The US Inflation Reduction Act is all about investing in renewable energy, which is what we’ve done. We’ve done it a decade ago,” he told me.
“That’s why we don’t just have the world’s biggest offshore wind farm; we also have the second, third, and fourth biggest, and one that’s even bigger is on the way.”
He is also sure that the UK won’t be left out of what may end up being a split between the EU and the US over this issue.
He also said that he had talked to John Kerry, the Climate Envoy in the Biden ministry. Mr. Shapps says that much of what the US is doing is good. “This new bill needs to be trimmed around the parts that could really affect us, like the protectionist parts.”
How do people in the US feel?
Leaders who have talked to their US counterparts about the Inflation Reduction Act say that it was all a mistake and that the US “forgot” about Europe when they wrote this law, which they call an act of “half aggression” on the economy.
People have said that this was all meant for China and not for Europe. But there is no doubt that big European manufacturers are having their minds changed. Even though the need for net zero does lead to more manufacturing in Europe and North America, one European leader says that there is a red line that shouldn’t be crossed.

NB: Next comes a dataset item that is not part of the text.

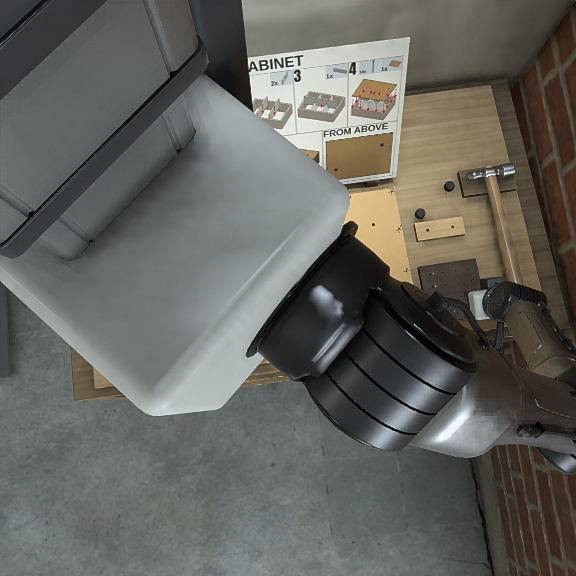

People told me that things could get complicated if European export production, investments, and jobs start to move across the Atlantic.
There is also worry that “green technologies” won’t be enough to fix this. Because the pandemic caused bottlenecks in the supply chain, countries are thinking twice about how much they depend on East Asia, and not just China, to make their goods.
In both the EU and the US, new places are being built to make microchips, and large tech companies in the west are getting a lot of money to do this. Europe calls this “strategic autonomy”, the Americans call it “friend shoring” or the restoring of supply chains to friendly nations.
It means that huge amounts of investment will be moved away from where they are now, at a time when many industries are going through huge transformations. This process could change the way the world makes things for the next 100 years.
Some people in the British business world worry that the EU and the US will global fight over not just electric cars, but also microchips and other important technologies. And it’s clear that the “globe” that “global Britain” wanted to be a part of after Brexit has changed a lot, which raises some very important strategic questions about Britain’s future.